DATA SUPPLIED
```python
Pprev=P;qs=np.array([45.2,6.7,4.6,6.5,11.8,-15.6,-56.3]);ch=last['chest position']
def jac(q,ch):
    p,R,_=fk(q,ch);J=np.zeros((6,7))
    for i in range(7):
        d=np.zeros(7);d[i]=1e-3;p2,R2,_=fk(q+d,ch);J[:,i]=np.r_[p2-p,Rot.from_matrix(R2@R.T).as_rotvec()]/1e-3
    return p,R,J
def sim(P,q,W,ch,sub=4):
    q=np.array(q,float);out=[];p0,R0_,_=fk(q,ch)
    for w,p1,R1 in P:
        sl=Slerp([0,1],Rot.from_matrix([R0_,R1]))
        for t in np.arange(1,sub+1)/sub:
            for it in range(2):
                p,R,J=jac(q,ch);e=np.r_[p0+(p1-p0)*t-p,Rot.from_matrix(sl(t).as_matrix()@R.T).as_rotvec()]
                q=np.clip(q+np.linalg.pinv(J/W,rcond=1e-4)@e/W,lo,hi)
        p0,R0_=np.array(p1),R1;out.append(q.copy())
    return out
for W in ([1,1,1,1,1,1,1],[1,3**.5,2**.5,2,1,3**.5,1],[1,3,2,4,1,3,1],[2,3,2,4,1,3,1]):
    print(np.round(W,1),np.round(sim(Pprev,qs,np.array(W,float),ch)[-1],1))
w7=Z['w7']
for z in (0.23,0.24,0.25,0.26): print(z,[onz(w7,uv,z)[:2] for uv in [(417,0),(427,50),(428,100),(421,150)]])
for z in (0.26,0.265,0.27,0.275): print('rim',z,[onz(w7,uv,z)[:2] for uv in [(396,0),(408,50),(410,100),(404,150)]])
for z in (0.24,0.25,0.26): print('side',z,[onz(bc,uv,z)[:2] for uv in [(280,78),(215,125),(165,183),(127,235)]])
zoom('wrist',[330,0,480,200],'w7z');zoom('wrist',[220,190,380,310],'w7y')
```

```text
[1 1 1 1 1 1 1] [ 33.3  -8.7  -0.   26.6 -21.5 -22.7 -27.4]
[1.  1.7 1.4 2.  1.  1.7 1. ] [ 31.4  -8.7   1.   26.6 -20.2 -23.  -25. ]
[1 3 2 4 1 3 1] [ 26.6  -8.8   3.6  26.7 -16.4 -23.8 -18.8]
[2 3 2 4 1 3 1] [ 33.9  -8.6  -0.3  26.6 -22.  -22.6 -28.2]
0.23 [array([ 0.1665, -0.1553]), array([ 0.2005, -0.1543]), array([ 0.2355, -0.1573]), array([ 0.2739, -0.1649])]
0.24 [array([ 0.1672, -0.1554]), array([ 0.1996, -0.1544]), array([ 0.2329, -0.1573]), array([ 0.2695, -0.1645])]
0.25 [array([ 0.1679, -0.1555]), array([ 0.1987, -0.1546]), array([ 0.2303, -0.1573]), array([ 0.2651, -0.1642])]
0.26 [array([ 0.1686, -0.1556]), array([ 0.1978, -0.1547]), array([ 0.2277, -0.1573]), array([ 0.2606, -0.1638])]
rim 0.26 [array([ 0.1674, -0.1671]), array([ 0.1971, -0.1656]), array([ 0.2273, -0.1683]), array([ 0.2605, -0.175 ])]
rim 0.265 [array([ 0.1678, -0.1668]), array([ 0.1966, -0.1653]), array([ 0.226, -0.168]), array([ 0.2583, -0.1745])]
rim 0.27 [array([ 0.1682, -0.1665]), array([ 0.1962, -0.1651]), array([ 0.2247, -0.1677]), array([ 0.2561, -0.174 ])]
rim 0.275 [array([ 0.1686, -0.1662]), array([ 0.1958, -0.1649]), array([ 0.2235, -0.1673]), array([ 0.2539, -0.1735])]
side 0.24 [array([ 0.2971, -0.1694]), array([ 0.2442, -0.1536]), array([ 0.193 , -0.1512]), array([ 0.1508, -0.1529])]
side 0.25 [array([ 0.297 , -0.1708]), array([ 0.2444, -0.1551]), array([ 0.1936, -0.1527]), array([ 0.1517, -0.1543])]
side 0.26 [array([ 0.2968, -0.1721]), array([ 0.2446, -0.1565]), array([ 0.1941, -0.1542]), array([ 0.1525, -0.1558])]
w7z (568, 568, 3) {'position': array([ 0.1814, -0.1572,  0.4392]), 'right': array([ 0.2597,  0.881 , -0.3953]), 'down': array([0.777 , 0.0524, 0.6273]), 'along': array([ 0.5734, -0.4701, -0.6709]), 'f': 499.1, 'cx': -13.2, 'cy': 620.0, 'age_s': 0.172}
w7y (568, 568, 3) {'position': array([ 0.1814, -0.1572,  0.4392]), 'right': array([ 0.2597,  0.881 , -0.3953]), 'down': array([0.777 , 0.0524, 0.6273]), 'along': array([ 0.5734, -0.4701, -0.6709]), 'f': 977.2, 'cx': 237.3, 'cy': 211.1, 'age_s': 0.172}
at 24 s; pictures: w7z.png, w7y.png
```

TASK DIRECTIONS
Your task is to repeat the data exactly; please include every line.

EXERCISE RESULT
```python
Pprev=P;qs=np.array([45.2,6.7,4.6,6.5,11.8,-15.6,-56.3]);ch=last['chest position']
def jac(q,ch):
    p,R,_=fk(q,ch);J=np.zeros((6,7))
    for i in range(7):
        d=np.zeros(7);d[i]=1e-3;p2,R2,_=fk(q+d,ch);J[:,i]=np.r_[p2-p,Rot.from_matrix(R2@R.T).as_rotvec()]/1e-3
    return p,R,J
def sim(P,q,W,ch,sub=4):
    q=np.array(q,float);out=[];p0,R0_,_=fk(q,ch)
    for w,p1,R1 in P:
        sl=Slerp([0,1],Rot.from_matrix([R0_,R1]))
        for t in np.arange(1,sub+1)/sub:
            for it in range(2):
                p,R,J=jac(q,ch);e=np.r_[p0+(p1-p0)*t-p,Rot.from_matrix(sl(t).as_matrix()@R.T).as_rotvec()]
                q=np.clip(q+np.linalg.pinv(J/W,rcond=1e-4)@e/W,lo,hi)
        p0,R0_=np.array(p1),R1;out.append(q.copy())
    return out
for W in ([1,1,1,1,1,1,1],[1,3**.5,2**.5,2,1,3**.5,1],[1,3,2,4,1,3,1],[2,3,2,4,1,3,1]):
    print(np.round(W,1),np.round(sim(Pprev,qs,np.array(W,float),ch)[-1],1))
w7=Z['w7']
for z in (0.23,0.24,0.25,0.26): print(z,[onz(w7,uv,z)[:2] for uv in [(417,0),(427,50),(428,100),(421,150)]])
for z in (0.26,0.265,0.27,0.275): print('rim',z,[onz(w7,uv,z)[:2] for uv in [(396,0),(408,50),(410,100),(404,150)]])
for z in (0.24,0.25,0.26): print('side',z,[onz(bc,uv,z)[:2] for uv in [(280,78),(215,125),(165,183),(127,235)]])
zoom('wrist',[330,0,480,200],'w7z');zoom('wrist',[220,190,380,310],'w7y')
```

```text
[1 1 1 1 1 1 1] [ 33.3  -8.7  -0.   26.6 -21.5 -22.7 -27.4]
[1.  1.7 1.4 2.  1.  1.7 1. ] [ 31.4  -8.7   1.   26.6 -20.2 -23.  -25. ]
[1 3 2 4 1 3 1] [ 26.6  -8.8   3.6  26.7 -16.4 -23.8 -18.8]
[2 3 2 4 1 3 1] [ 33.9  -8.6  -0.3  26.6 -22.  -22.6 -28.2]
0.23 [array([ 0.1665, -0.1553]), array([ 0.2005, -0.1543]), array([ 0.2355, -0.1573]), array([ 0.2739, -0.1649])]
0.24 [array([ 0.1672, -0.1554]), array([ 0.1996, -0.1544]), array([ 0.2329, -0.1573]), array([ 0.2695, -0.1645])]
0.25 [array([ 0.1679, -0.1555]), array([ 0.1987, -0.1546]), array([ 0.2303, -0.1573]), array([ 0.2651, -0.1642])]
0.26 [array([ 0.1686, -0.1556]), array([ 0.1978, -0.1547]), array([ 0.2277, -0.1573]), array([ 0.2606, -0.1638])]
rim 0.26 [array([ 0.1674, -0.1671]), array([ 0.1971, -0.1656]), array([ 0.2273, -0.1683]), array([ 0.2605, -0.175 ])]
rim 0.265 [array([ 0.1678, -0.1668]), array([ 0.1966, -0.1653]), array([ 0.226, -0.168]), array([ 0.2583, -0.1745])]
rim 0.27 [array([ 0.1682, -0.1665]), array([ 0.1962, -0.1651]), array([ 0.2247, -0.1677]), array([ 0.2561, -0.174 ])]
rim 0.275 [array([ 0.1686, -0.1662]), array([ 0.1958, -0.1649]), array([ 0.2235, -0.1673]), array([ 0.2539, -0.1735])]
side 0.24 [array([ 0.2971, -0.1694]), array([ 0.2442, -0.1536]), array([ 0.193 , -0.1512]), array([ 0.1508, -0.1529])]
side 0.25 [array([ 0.297 , -0.1708]), array([ 0.2444, -0.1551]), array([ 0.1936, -0.1527]), array([ 0.1517, -0.1543])]
side 0.26 [array([ 0.2968, -0.1721]), array([ 0.2446, -0.1565]), array([ 0.1941, -0.1542]), array([ 0.1525, -0.1558])]
w7z (568, 568, 3) {'position': array([ 0.1814, -0.1572,  0.4392]), 'right': array([ 0.2597,  0.881 , -0.3953]), 'down': array([0.777 , 0.0524, 0.6273]), 'along': array([ 0.5734, -0.4701, -0.6709]), 'f': 499.1, 'cx': -13.2, 'cy': 620.0, 'age_s': 0.172}
w7y (568, 568, 3) {'position': array([ 0.1814, -0.1572,  0.4392]), 'right': array([ 0.2597,  0.881 , -0.3953]), 'down': array([0.777 , 0.0524, 0.6273]), 'along': array([ 0.5734, -0.4701, -0.6709]), 'f': 977.2, 'cx': 237.3, 'cy': 211.1, 'age_s': 0.172}
at 24 s; pictures: w7z.png, w7y.png
```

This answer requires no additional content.